The number of patients enrolled in clinical trials related to hematologic malignancies is increasing. Clinical trials have become an important part of medical treatment for many hematologic malignancies. Results from a recent paper shows that patients must be well informed regarding the potential benefits of clinical trials as well as the limitations of these studies, particularly in regard to enrollment criteria and risks of treatment. Physicians involved in hematologic care need to tailor clinical trials to maximize the benefit to patients.

Anonymous Patient Answer

Does hematologic neoplasms run in families?

These data suggest that hereditary hematologic neoplasms may occur more frequently in families with an identifiable genetic predisposition.

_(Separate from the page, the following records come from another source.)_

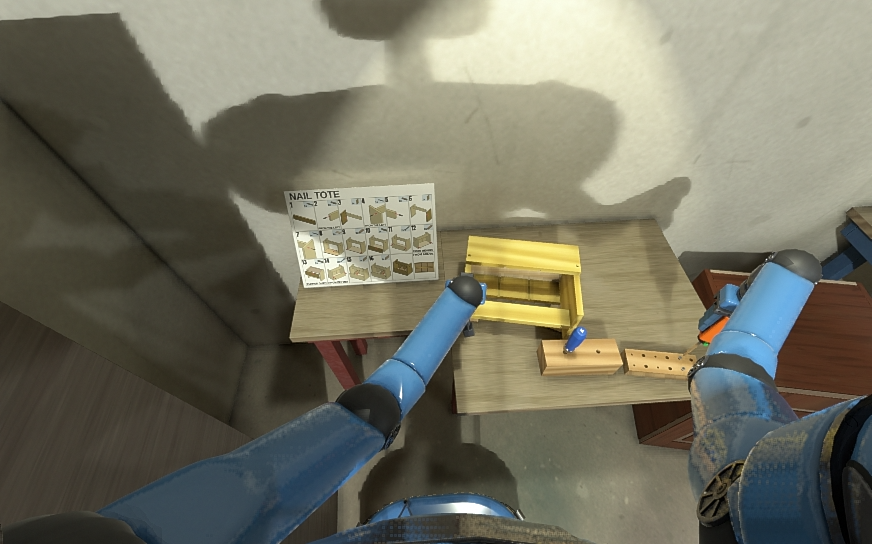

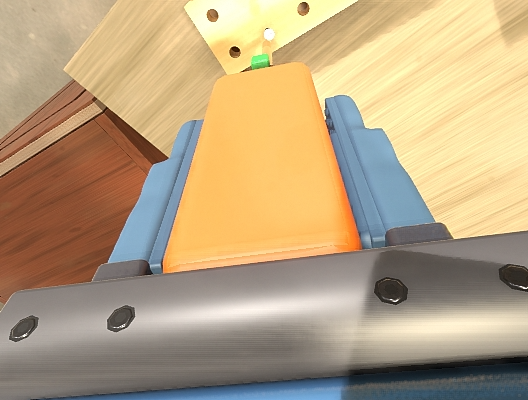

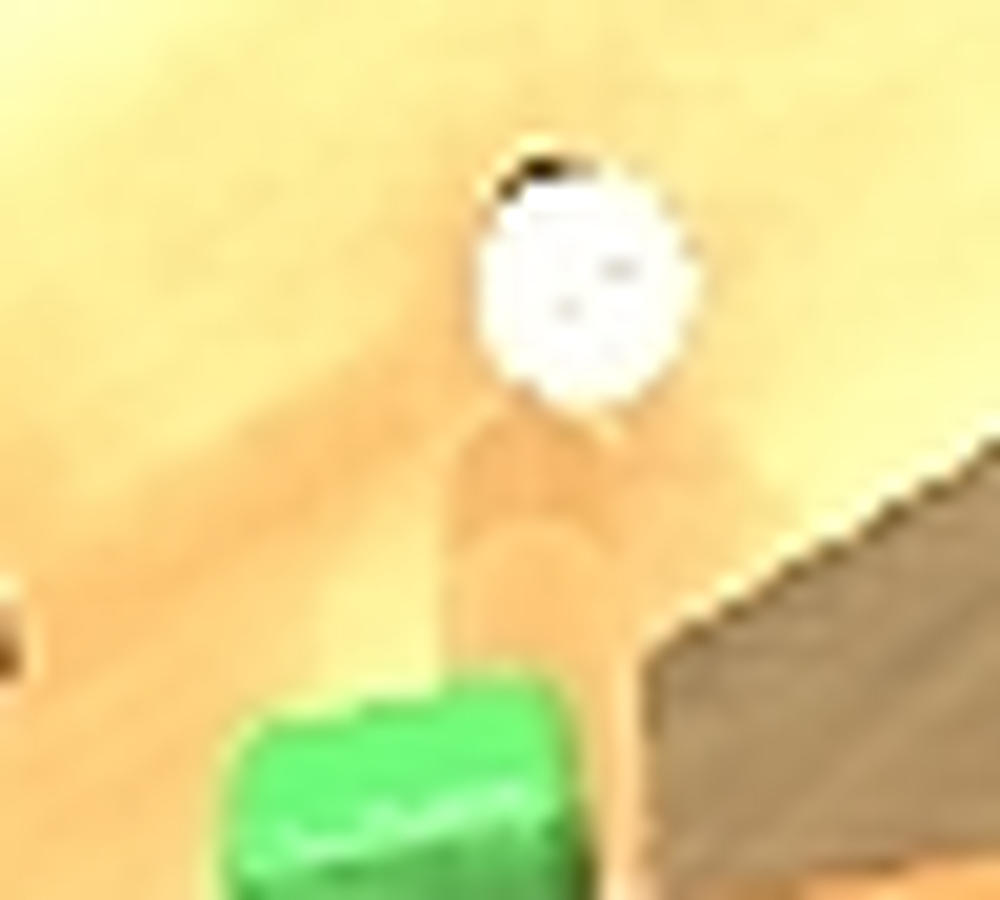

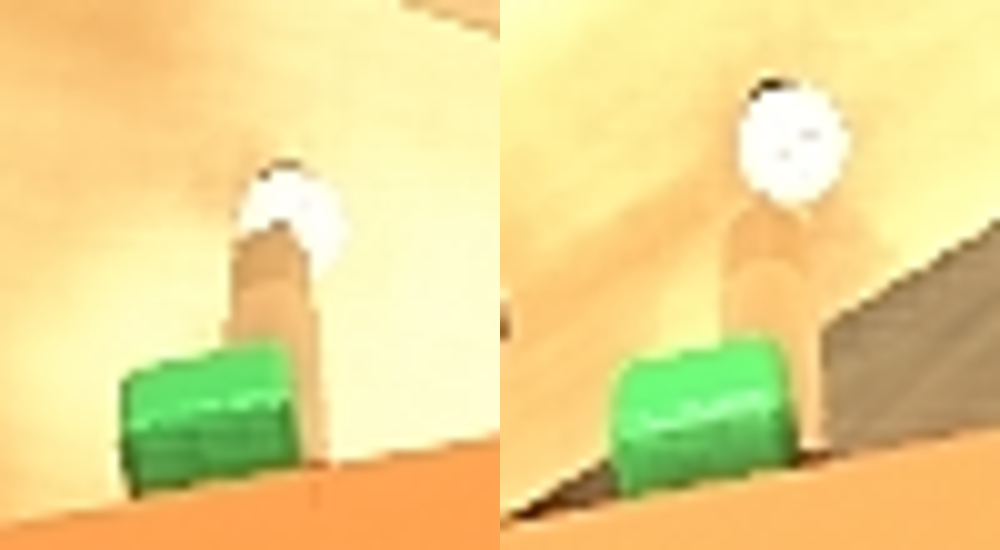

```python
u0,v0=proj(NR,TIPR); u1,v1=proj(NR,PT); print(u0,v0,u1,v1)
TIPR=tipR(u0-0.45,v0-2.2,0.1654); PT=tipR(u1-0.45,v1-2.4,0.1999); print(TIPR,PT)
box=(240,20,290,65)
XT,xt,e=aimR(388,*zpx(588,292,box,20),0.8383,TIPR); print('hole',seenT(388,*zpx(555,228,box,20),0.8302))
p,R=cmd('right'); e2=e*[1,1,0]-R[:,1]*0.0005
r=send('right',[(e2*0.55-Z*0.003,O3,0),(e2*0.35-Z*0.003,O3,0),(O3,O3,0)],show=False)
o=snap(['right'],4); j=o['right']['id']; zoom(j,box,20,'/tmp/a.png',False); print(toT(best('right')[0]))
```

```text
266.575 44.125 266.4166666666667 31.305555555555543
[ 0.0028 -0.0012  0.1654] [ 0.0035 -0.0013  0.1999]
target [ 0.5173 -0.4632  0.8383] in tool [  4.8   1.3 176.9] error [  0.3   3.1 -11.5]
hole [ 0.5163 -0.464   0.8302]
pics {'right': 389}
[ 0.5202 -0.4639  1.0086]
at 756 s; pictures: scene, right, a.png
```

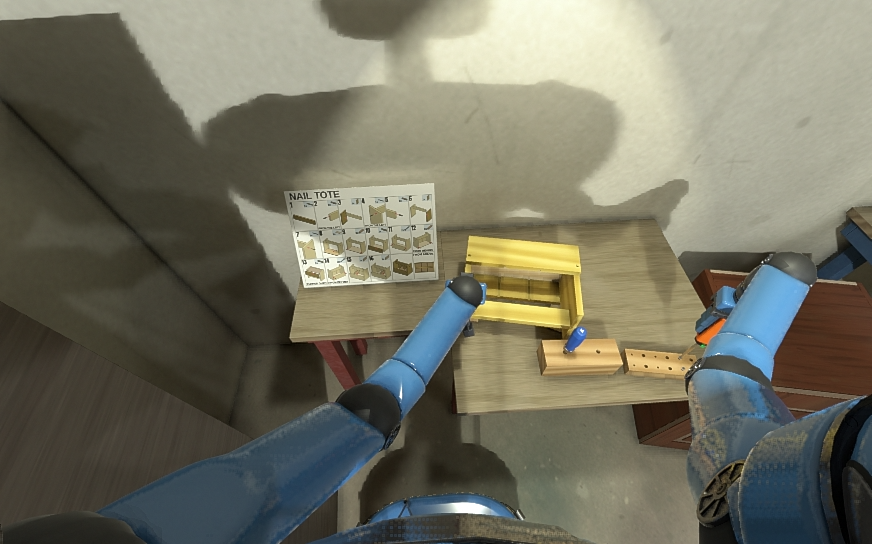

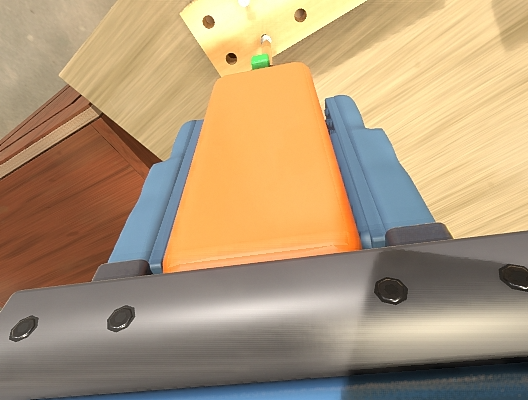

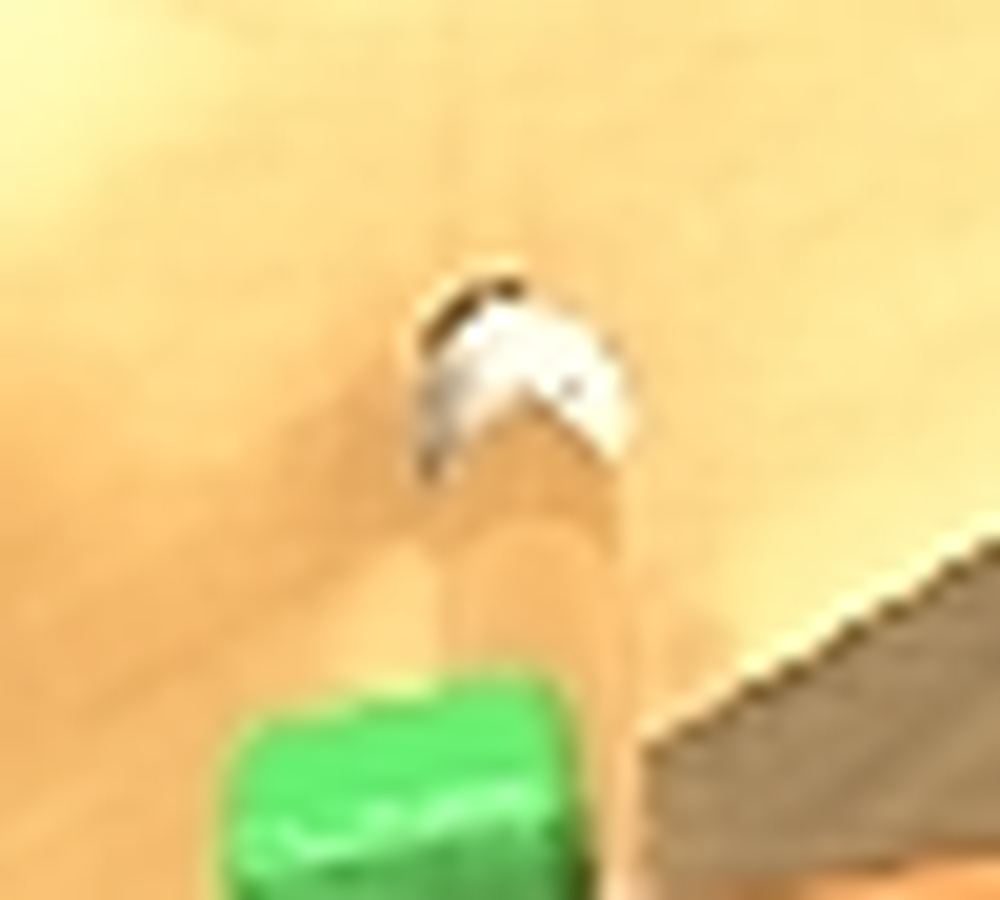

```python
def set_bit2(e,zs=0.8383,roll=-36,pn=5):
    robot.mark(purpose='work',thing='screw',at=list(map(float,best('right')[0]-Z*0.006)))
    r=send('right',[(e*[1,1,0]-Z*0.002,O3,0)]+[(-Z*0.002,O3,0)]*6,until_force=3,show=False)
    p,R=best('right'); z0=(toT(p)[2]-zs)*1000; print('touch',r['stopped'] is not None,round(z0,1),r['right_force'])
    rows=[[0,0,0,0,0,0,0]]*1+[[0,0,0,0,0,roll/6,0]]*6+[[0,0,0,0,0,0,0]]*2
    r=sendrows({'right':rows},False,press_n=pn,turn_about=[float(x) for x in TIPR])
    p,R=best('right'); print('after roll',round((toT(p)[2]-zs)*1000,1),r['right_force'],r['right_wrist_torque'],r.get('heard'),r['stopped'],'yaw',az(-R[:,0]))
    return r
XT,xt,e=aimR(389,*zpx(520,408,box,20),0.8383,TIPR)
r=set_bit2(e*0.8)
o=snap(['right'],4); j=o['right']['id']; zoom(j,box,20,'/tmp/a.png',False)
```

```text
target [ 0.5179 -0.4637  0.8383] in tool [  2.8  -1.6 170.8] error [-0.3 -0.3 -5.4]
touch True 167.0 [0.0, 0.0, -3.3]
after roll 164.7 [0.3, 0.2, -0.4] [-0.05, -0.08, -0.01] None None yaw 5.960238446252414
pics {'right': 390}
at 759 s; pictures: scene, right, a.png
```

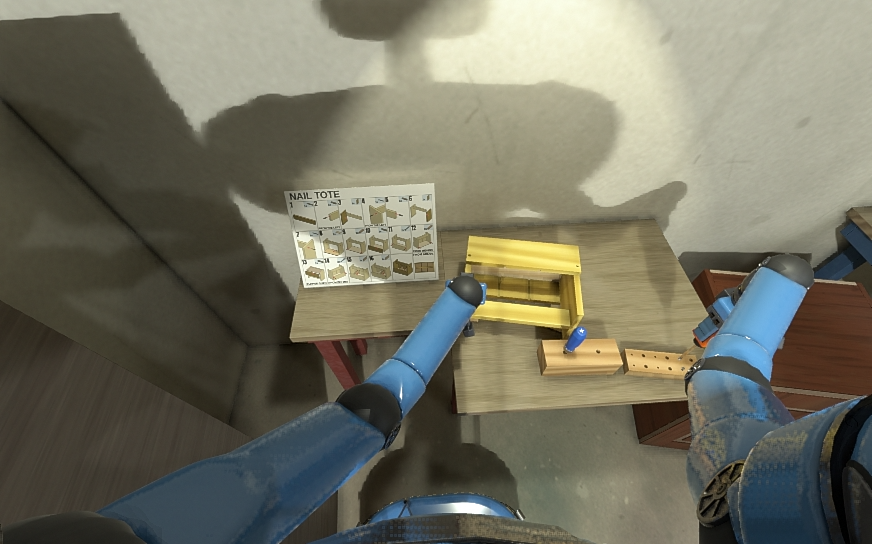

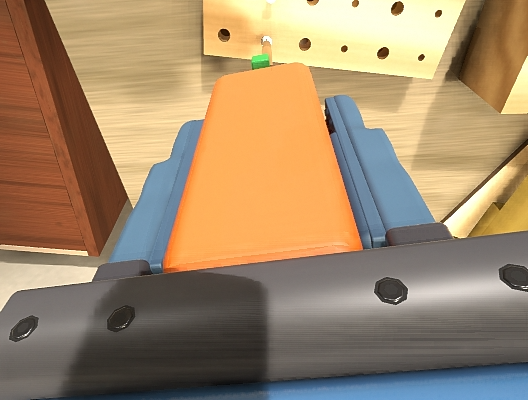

This may reflect a common cause of the disease in these families rather than a common familial susceptibility.

Anonymous Patient Answer

Has omacetaxine proven to be more effective than a placebo?

OMac is well tolerated and has shown activity against various types of leukemic cells at micromolar concentrations. Dose-limiting toxicity was noticed only at higher concentrations. Oral administration of multimodal therapy incorporating OMac could be considered as a therapeutic strategy in AML, especially in STEMI patients.

Anonymous Patient Answer

What is the primary cause of hematologic neoplasms?

In our study population, there were no differences in the prevalence of leukemia, lymphoma, or solid tumors among women with or without endometrial cancer. Hematologic malignancies appeared to result from an interaction between environmental exposures and genetic predisposition, rather than hormones.

Anonymous Patient Answer

How many people get hematologic neoplasms a year in the United States?

The number of new cases of most hematologic malignancies rose during the 1980s and 1990s. However, these increases were not evenly distributed among pediatric and adult populations; they were highest among adolescents aged 15 to 19 years and Caucasians.

Anonymous Patient Answer

Have there been any new discoveries for treating hematologic neoplasms?

Between 2000 and 2014, no new treatments were approved for Monoclonal gammopathy of undetermined significance or multiple myeloma. In Hodgkin's disease and non-Hodgkin lymphoma, there have only been two new treatments (Rituximab and Ibrutinib) since 2012. As to leukemia, there have been 10 new treatments since 2014, but none was approved for use in pediatric patients. A total of 28 new treatments have been approved for hematologic malignancies between 2000 and 2014, including three new treatments for relapsed or refractory patients. In general, progress has been slower than what could be expected considering the number of new therapies that have been developed and approved.